«…к вопросу о счастии при самых невероятных обстоятельствах, когда уже ни на что ни рассчитывать, ни надеяться нельзя, Пушкин подходит в другом жанре – в прозаической повести. Этим, по моему твердому убеждению, объясняются все happy-end'ы, или, вернее, „игрушечные“ развязки „Повестей Белкина“.
Созданные в дни горчайших размышлений и колебаний, они представляют собой удивительный психологический памятник. Автор словно подсказывает судьбе, как спасти его, поясняя, что нет безвыходных положений, и пусть будет счастье, когда его не может быть…
Автор поэм со страшными и кровавыми развязками („Цыганы“, „Полтава“) и якобы жизнерадостного романа („Евгений Онегин“), где герой и героиня остаются с непоправимо растерзанными сердцами, внезапно с необычайным тщанием занимается спасением всех героев „Повестей Белкина“. ‹…›
Счастливые концы вовсе не характерны для прозы Пушкина. Нет ничего более траурно-мрачного, чем развязка „Пиковой дамы“ (сумасшедший дом Германна, немилый брак Лизы и будущая мученица – девочка-воспитанница). Итак, дело не в прозе, а в том, как глубоко Пушкин запрятал свое томление по счастию.

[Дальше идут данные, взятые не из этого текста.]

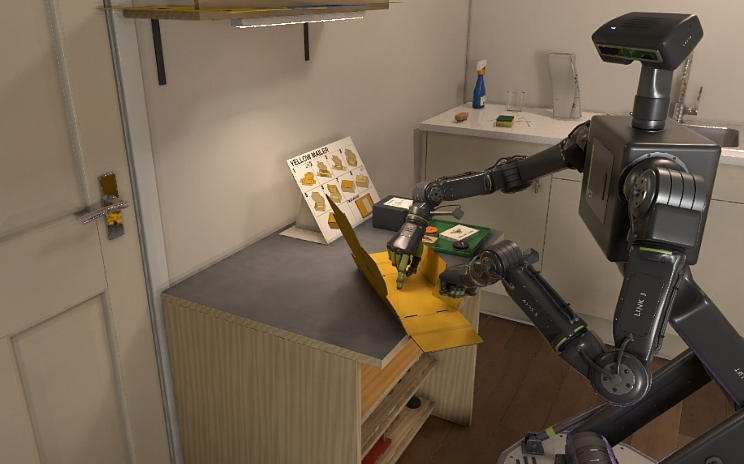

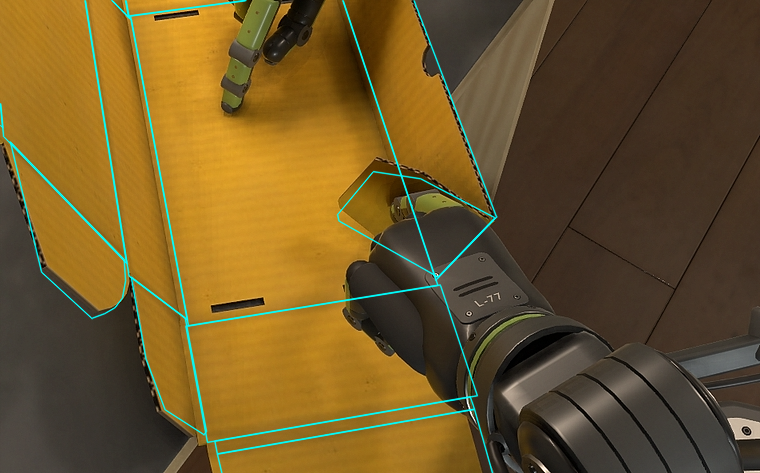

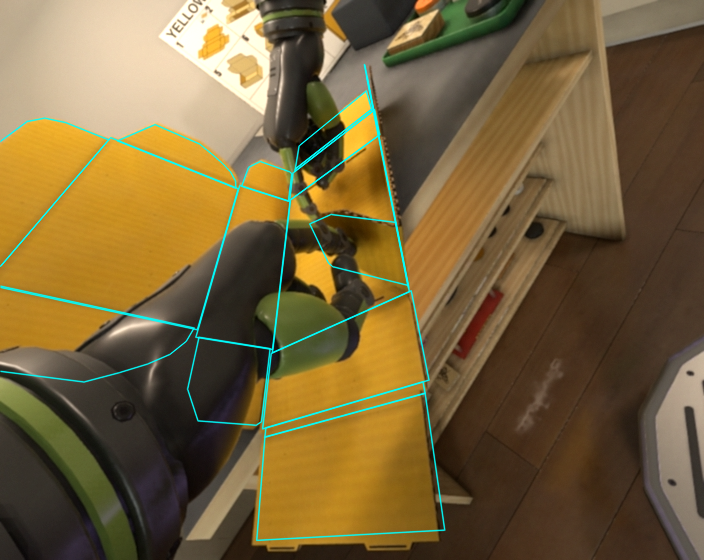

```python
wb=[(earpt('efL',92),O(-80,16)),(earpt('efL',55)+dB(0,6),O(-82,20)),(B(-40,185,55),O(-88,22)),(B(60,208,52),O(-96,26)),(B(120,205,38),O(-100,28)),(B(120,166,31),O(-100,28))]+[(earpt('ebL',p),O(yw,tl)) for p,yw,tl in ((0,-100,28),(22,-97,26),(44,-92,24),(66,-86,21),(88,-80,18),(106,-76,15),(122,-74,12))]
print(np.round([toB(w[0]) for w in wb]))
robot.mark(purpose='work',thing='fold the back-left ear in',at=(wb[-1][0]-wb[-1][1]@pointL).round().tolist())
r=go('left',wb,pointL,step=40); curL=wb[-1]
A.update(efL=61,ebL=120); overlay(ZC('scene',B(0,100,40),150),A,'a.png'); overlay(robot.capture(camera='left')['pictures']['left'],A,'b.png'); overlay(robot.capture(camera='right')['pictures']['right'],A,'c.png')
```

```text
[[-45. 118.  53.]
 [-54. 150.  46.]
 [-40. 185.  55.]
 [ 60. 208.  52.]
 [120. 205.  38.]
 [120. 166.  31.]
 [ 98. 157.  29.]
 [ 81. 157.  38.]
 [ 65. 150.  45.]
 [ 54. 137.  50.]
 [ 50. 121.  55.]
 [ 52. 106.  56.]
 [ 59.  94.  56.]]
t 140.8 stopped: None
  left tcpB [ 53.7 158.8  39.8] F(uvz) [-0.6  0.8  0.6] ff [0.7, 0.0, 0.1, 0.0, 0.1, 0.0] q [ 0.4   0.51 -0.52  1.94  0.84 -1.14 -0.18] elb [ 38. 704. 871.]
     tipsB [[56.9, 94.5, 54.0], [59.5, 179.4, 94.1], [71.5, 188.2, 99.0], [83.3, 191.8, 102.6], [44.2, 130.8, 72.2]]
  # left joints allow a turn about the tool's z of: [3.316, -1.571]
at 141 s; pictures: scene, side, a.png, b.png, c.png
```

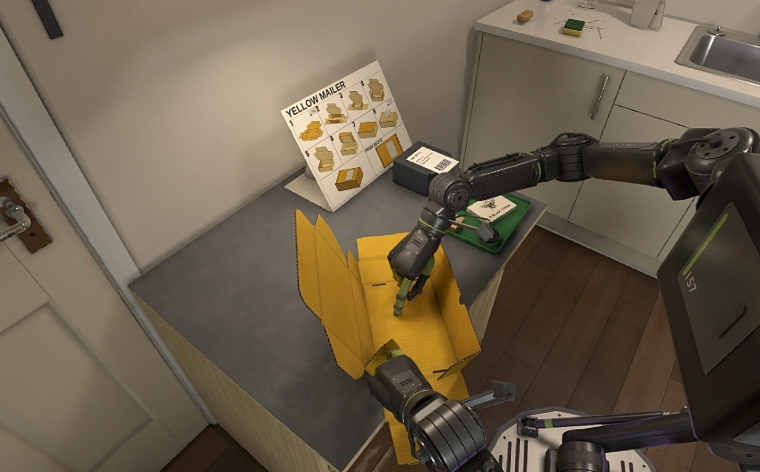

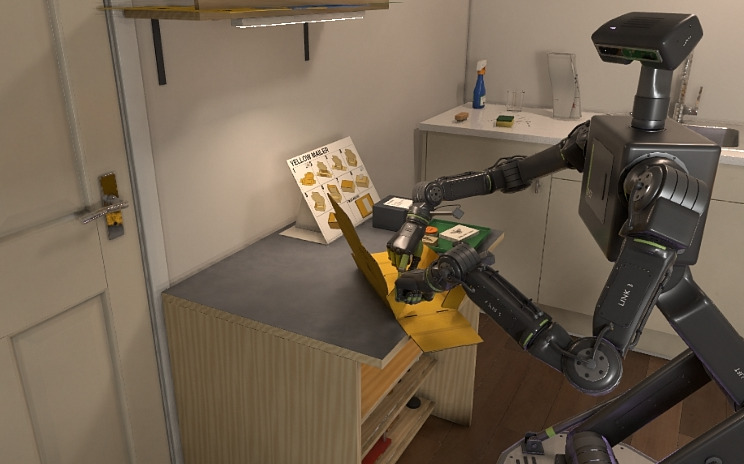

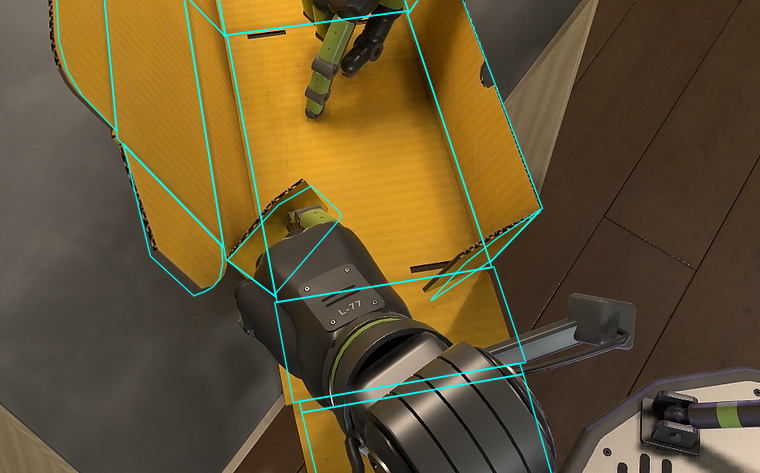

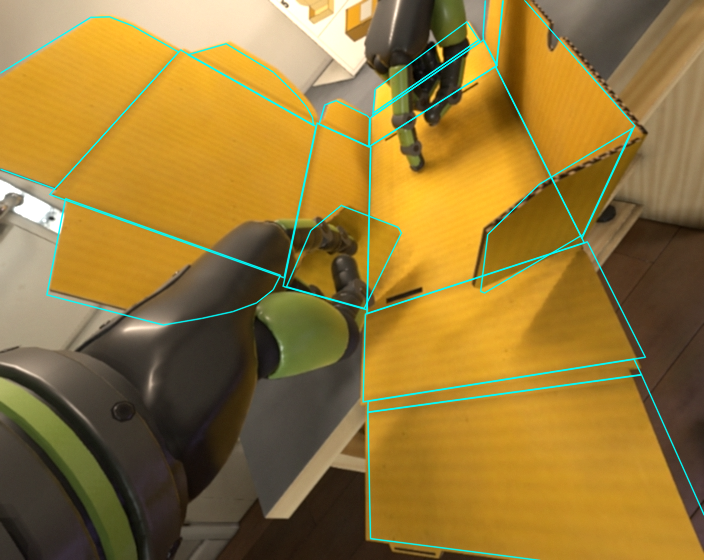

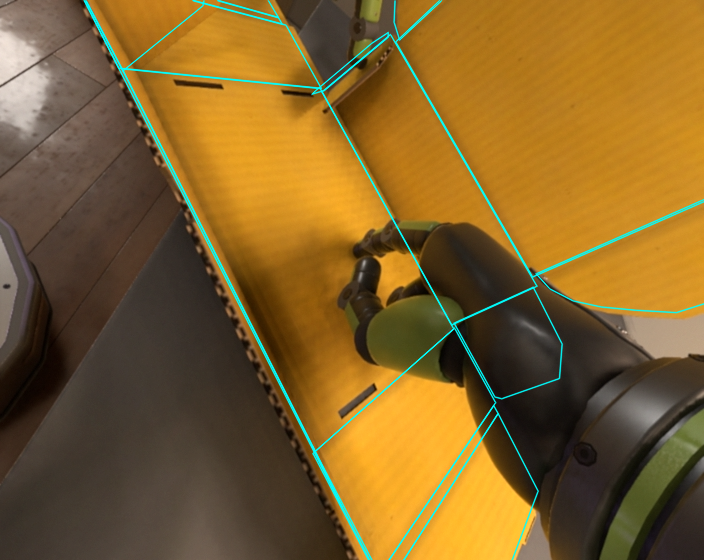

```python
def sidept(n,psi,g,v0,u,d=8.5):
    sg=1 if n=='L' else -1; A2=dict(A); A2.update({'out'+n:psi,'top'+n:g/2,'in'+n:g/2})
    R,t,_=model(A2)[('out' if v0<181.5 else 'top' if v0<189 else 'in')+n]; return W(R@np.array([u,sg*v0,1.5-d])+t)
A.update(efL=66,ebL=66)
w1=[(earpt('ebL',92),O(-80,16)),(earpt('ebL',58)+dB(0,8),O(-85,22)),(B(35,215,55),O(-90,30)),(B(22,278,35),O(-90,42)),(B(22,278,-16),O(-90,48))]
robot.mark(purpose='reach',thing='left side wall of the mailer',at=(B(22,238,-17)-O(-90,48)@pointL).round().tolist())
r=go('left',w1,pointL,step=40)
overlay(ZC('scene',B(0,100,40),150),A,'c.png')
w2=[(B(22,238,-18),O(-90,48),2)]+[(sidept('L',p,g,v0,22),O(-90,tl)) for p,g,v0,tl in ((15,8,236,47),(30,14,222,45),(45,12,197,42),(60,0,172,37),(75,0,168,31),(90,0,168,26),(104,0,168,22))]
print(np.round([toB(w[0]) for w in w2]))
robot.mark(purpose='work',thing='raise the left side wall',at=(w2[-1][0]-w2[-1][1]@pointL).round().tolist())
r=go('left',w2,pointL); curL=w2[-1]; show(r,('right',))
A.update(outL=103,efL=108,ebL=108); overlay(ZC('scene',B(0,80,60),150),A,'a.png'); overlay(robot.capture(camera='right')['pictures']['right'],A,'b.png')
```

Пушкин, наверно, не хуже нас знал, как кончается любовь барчука к крепостной девке (Ольга Калашникова), знал, что Дуня, несомненно, должна была мести мостовую „с голью кабацкой“ (полицейское наказание проституток) и что героине „Метели“, обвенчанной неведомо с кем, предстояло влачить одинокие дни. Простейший случай („Гробовщик“), когда все ужасы оказываются сном. Несколько выбивается „Выстрел“, где развязка псевдоблагополучная, потому что Пушкин приводит своего героя через страх и срам…»[451]
Не обсуждая психологических мотивировок творчества, позволим себе не согласиться с Анной Андреевной в трактовке и даже в самом определении развязок «Повестей Белкина» как «игрушечных». В самом ли деле в повестях – хеппи-энды? Спасенная от панели дочь приведена не в объятья отца, а на его могилу. Гибнет в несчастном сражении под Скулянами гордый Сильвио, ставший борцом за свободу Греции. Явной иронией окрашен финал «Барышни-крестьянки», ибо Алексей избавлен от необходимости «погибели» во крестьянском труде, на что он было столь самоотверженно решился. И, может быть, наиболее зловещим оказывается «простейший случай» с гробовщиком: «счастливое» пробуждение Адриана Прохорова (уже умерщвленного своими клиентами) становится простейшим способом избавиться от угрызений совести, и привычное чаепитие возвращает его к привычному ходу дел.